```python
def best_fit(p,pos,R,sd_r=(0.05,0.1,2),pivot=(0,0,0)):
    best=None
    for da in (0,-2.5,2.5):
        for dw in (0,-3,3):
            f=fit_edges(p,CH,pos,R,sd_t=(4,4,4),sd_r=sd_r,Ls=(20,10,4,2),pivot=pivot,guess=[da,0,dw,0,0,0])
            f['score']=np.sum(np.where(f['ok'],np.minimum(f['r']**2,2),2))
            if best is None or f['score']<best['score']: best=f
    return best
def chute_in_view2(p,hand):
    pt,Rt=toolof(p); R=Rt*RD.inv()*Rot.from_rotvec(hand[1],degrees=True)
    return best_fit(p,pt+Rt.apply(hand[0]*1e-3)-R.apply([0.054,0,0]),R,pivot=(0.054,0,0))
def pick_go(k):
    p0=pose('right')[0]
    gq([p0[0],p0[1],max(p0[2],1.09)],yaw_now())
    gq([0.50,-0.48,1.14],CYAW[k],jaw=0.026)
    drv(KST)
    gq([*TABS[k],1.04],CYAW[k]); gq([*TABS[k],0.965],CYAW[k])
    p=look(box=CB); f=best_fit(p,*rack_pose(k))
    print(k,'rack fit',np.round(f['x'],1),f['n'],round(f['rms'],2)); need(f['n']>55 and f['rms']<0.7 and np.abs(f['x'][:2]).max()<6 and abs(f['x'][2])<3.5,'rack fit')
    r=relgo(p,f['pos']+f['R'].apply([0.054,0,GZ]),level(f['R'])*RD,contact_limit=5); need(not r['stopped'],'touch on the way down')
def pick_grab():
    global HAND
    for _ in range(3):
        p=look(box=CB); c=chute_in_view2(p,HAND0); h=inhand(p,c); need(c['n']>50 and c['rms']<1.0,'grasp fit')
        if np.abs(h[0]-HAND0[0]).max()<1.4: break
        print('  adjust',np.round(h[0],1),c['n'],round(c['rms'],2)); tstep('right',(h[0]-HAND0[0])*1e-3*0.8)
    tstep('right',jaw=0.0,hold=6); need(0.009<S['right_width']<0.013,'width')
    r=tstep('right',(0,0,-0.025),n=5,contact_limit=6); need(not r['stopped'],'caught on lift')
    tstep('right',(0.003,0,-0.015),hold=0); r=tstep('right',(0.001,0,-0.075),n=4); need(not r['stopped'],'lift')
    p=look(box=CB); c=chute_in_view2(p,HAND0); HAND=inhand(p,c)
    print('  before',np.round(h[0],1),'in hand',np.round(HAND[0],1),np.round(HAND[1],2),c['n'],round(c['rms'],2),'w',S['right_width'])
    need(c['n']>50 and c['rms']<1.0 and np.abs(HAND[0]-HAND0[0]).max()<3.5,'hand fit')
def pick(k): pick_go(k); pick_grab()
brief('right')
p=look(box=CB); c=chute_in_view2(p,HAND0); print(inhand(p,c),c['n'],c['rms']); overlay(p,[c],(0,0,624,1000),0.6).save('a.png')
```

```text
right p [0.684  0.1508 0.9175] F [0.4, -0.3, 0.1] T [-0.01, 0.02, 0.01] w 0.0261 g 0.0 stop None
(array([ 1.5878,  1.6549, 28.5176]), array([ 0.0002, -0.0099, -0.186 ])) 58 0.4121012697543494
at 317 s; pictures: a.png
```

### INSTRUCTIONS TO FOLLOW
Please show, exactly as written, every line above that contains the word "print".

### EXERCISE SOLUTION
    print(k,'rack fit',np.round(f['x'],1),f['n'],round(f['rms'],2)); need(f['n']>55 and f['rms']<0.7 and np.abs(f['x'][:2]).max()<6 and abs(f['x'][2])<3.5,'rack fit')
        print('  adjust',np.round(h[0],1),c['n'],round(c['rms'],2)); tstep('right',(h[0]-HAND0[0])*1e-3*0.8)
    print('  before',np.round(h[0],1),'in hand',np.round(HAND[0],1),np.round(HAND[1],2),c['n'],round(c['rms'],2),'w',S['right_width'])
p=look(box=CB); c=chute_in_view2(p,HAND0); print(inhand(p,c),c['n'],c['rms']); overlay(p,[c],(0,0,624,1000),0.6).save('a.png')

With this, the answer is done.